From the Pastor’s Desk -March 2019

After this many of his disciples turned back and no longer walked with him.  So Jesus said to the twelve, “Do you want to go away as well?”  Simon Peter answered him, “Lord, to whom shall we go?  You have the words of eternal life, and we have believed, and have come to know, that you are the Holy One of God.”  (John 6:66-69)

This conversation between Jesus and his disciples is recorded at the end of a long chapter in John’s Gospel.  Jesus had traveled to the east side of the Sea of Galilee in the region of what was known as the trans-Jordan.  We are told that quite a large crowd followed him because of the miracles they had witnessed him perform.  Jesus, as was so often the case, used such occasions as a teaching moment.

Knowing that they had been walking with him for some distance and were inevitably hungry, Jesus  asked Philip where they might find enough bread to feed them.  Philip, in essence, shrugged his shoulders and said, “Good question.”  Peter’s brother, Andrew, piped up, “There’s a little boy here with a bag lunch,” knowing full well that it wouldn’t go far with a crowd of over 5000.  What Jesus did, of course, was to take those two small dried fish and five small pita breads and miraculously multiply them and distribute it among everyone who was there.  When everyone had eaten their fill the disciples gathered up the leftovers for another day.  This was done for all the crowd to take notice.

Not long after, the disciples got aboard a small fishing boat and set sail for the other side of the lake.  Many in the crowd apparently were aware that Jesus hadn’t left with them.  By the next day the crowd had made their way around to the other side of the lake, and lo and behold, there was Jesus, with his disciples.  Sometime during the night Jesus had followed on foot, across the water, no less!  Another miracle.  The first thing the crowd wanted to know was, “When did you get here?”  In other words, “How did you get here?”

Jesus turned the question on its head by saying, “I know what you really want.  To be entertained by another miracle not to mention another free lunch.”  They weren’t too keen on Jesus’ response, so they appealed to Moses who had fed their ancestors for forty years in the wilderness.

Now here’s the teaching moment.  Jesus told them that he was the “bread of life”, and that to follow him they must “eat his flesh and drink his blood”.  He was not talking about cannibalism, of course, but rather about being united to him by faith.  That union with him would mean walking in covenant relationship with him, just as eating the manna in the wilderness 1500 years earlier required walking in covenant relationship with the God who had spoken to their ancestors from the mountain.

Well, of course, what Jesus said proved too much for many in the crowd who took their leave.  Thus, Jesus’ question to the twelve, “How about you?  Do you want to leave too?”

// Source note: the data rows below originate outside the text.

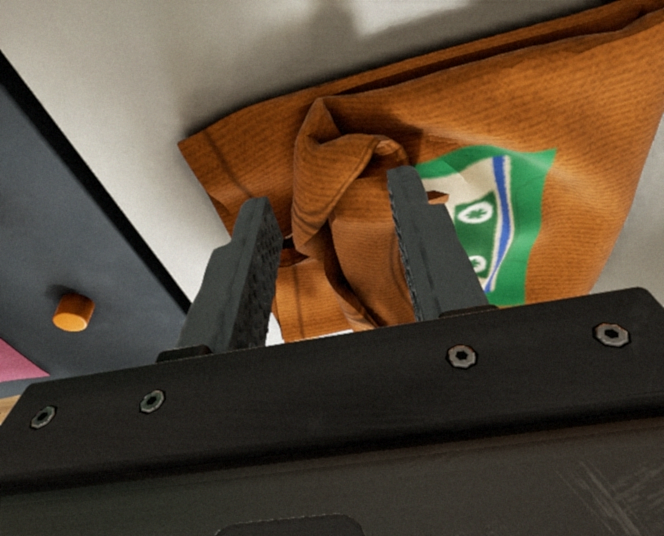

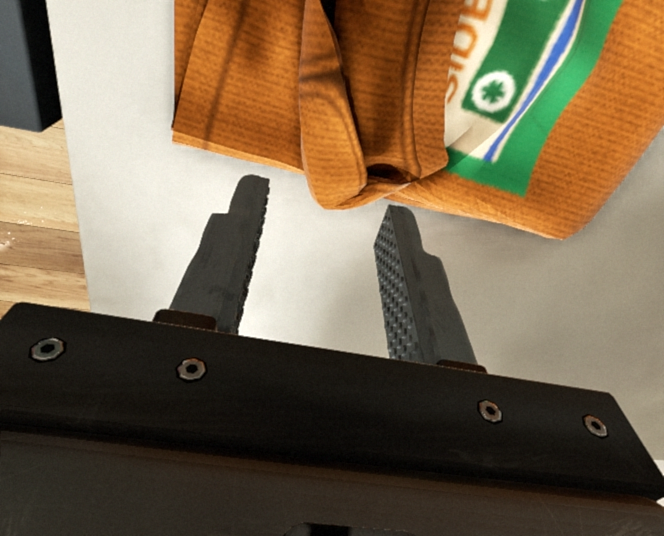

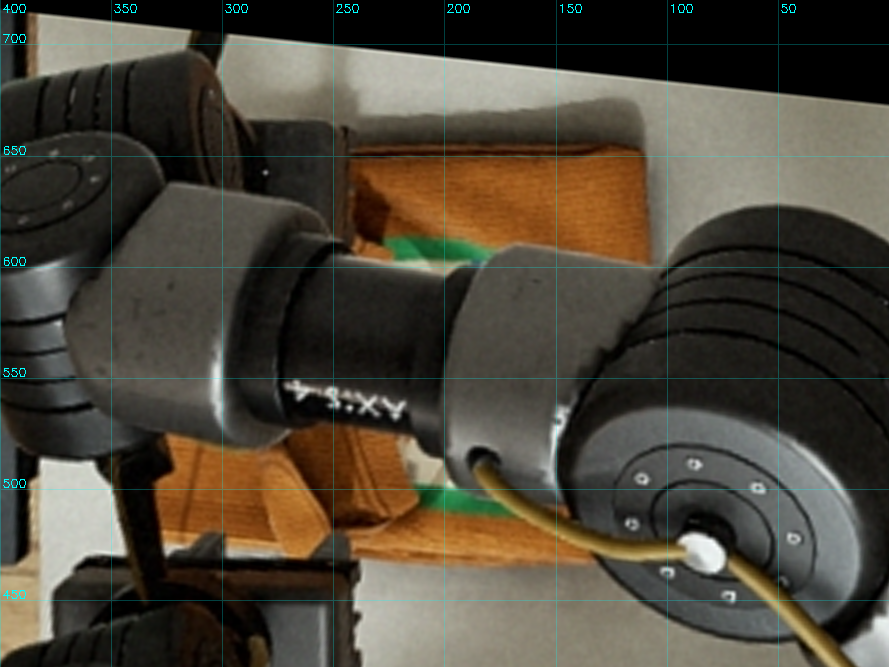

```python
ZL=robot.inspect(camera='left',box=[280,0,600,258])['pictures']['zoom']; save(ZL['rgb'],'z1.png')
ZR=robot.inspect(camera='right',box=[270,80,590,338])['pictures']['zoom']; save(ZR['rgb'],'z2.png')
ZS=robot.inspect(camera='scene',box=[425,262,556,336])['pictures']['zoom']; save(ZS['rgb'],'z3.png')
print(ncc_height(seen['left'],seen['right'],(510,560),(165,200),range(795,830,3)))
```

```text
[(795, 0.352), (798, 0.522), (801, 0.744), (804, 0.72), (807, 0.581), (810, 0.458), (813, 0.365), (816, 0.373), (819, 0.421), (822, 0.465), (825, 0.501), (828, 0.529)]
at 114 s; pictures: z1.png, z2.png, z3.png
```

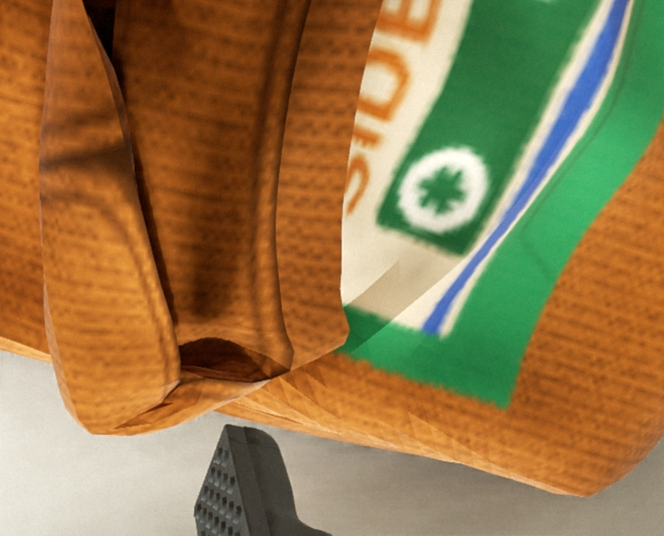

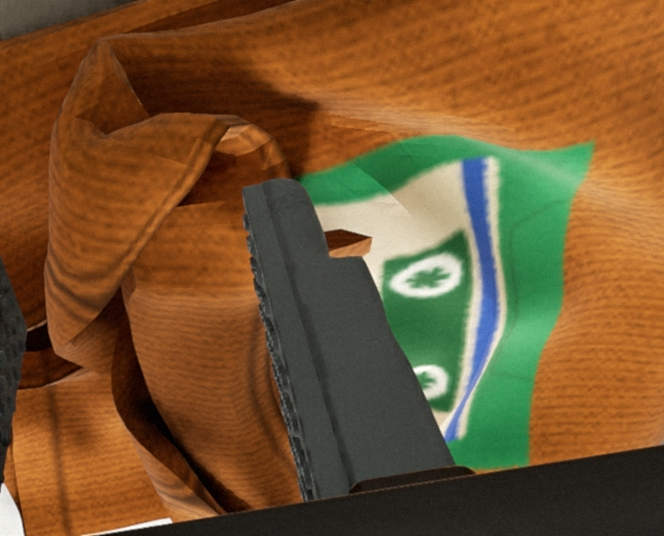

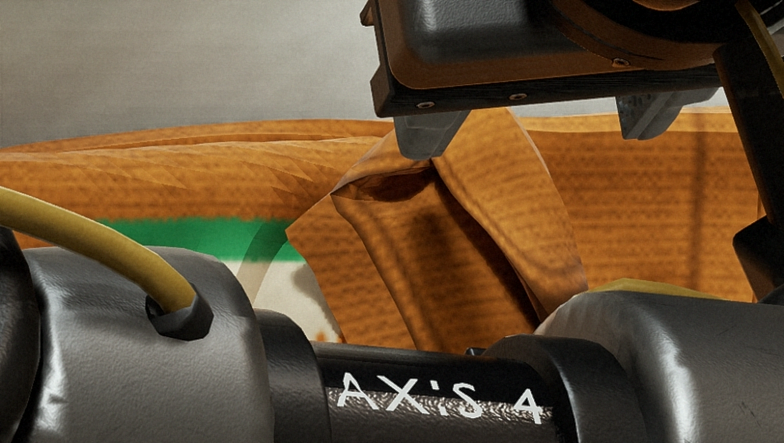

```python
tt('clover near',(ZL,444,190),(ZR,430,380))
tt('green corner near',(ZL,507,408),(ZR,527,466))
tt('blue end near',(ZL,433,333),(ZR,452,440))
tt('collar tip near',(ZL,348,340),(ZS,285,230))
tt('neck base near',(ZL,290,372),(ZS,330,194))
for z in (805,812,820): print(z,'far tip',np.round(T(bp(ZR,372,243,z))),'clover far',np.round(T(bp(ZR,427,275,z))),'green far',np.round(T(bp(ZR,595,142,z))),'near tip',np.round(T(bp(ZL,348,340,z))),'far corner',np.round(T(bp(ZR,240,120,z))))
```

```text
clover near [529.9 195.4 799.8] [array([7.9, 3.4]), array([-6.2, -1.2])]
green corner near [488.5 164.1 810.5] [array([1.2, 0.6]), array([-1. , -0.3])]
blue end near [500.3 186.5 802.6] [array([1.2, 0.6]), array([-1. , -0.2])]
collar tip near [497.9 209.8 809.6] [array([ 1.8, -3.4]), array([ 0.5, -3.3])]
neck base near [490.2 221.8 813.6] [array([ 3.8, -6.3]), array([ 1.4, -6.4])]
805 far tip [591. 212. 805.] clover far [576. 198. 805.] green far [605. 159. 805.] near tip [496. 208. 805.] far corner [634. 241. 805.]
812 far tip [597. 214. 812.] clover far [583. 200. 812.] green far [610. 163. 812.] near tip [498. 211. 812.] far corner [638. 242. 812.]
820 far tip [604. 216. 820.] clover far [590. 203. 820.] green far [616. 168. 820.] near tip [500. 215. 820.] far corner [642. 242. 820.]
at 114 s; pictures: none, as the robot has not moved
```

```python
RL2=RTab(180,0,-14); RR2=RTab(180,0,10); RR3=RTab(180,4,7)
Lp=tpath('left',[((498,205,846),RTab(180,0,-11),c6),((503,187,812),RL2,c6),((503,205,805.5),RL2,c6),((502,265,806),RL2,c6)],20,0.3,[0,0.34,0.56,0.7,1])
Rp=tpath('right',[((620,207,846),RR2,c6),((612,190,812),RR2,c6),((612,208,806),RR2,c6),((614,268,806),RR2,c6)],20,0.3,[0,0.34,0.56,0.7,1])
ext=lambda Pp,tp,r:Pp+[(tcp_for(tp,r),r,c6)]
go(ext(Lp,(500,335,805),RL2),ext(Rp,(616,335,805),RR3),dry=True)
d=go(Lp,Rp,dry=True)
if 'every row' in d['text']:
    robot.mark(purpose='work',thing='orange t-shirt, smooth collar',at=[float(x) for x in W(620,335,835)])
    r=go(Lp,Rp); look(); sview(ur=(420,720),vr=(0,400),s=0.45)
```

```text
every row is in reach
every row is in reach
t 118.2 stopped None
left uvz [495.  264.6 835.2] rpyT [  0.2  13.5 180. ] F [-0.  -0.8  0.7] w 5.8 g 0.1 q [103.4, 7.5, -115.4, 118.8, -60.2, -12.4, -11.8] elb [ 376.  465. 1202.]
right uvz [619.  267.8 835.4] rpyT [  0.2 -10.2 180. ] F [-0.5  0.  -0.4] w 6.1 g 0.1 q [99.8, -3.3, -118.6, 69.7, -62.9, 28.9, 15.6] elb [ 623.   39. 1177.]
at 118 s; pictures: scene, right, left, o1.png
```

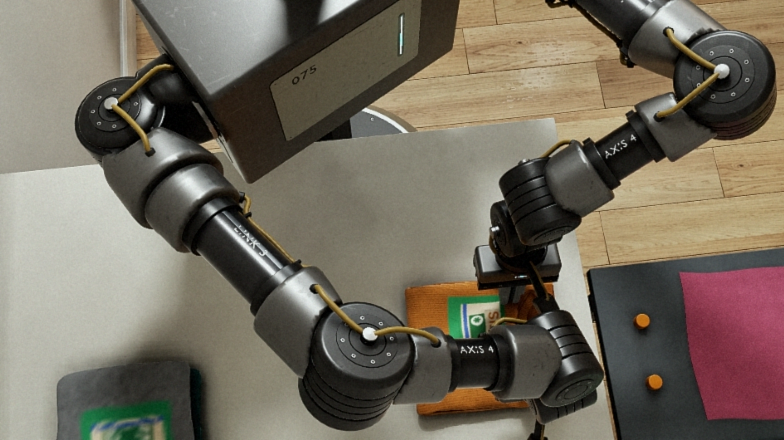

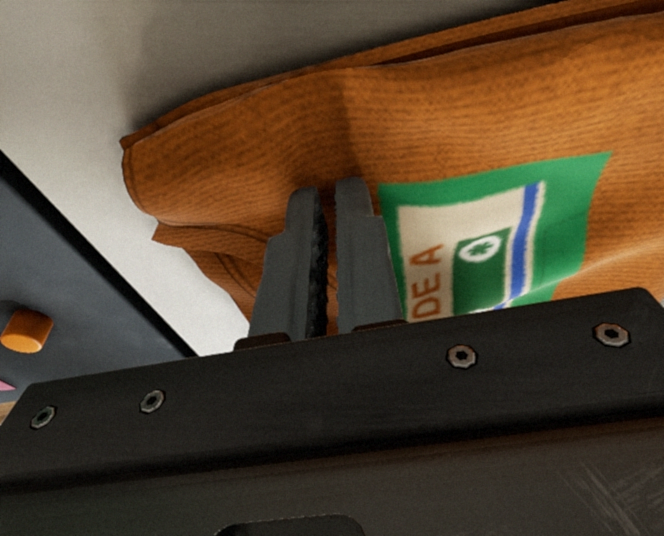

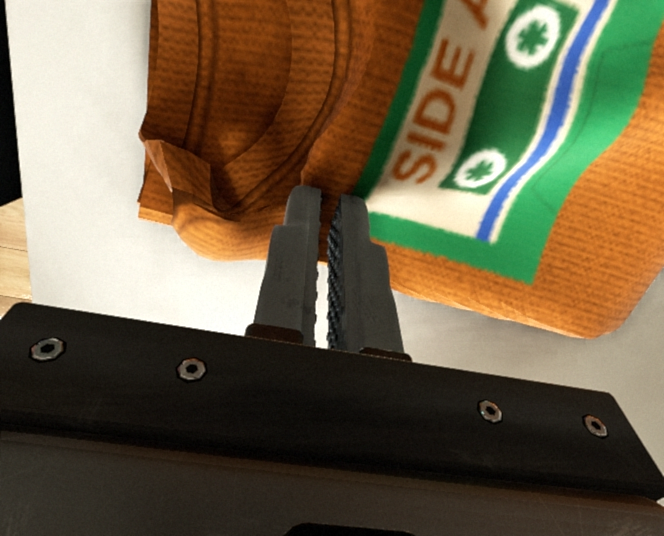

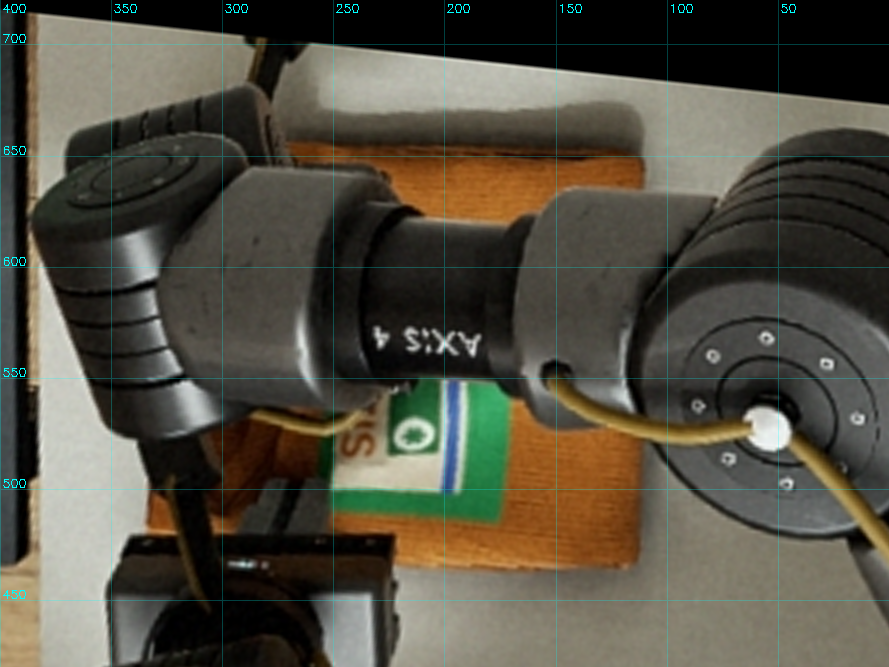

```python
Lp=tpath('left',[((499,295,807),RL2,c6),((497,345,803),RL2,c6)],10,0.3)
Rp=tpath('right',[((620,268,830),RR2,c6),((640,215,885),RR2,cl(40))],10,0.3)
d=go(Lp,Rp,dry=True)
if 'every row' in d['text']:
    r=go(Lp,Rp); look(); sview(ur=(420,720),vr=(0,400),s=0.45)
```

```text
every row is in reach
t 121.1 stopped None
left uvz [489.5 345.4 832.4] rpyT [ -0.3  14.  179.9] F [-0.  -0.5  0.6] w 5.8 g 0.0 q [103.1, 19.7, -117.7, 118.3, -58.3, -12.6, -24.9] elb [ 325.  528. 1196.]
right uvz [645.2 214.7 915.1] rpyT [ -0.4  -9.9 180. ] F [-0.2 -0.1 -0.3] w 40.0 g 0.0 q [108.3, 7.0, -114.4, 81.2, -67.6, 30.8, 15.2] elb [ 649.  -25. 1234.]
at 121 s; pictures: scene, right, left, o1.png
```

Simon Peter’s response is so telling.  “I don’t see any option.  Not if you are who we have come to believe you are.”  But notice how he addressed Jesus – “Lord”!  That’s more than just a polite term of respect.  It is an acknowledgement that this Jesus whom they had chosen to follow was more than just some itinerant preacher.  He was the Christ.  Discipleship is about following Jesus.

Well, being a Christian is more than just going for the entertainment and the expectation of goodies.  It really means following Jesus and calling him Lord.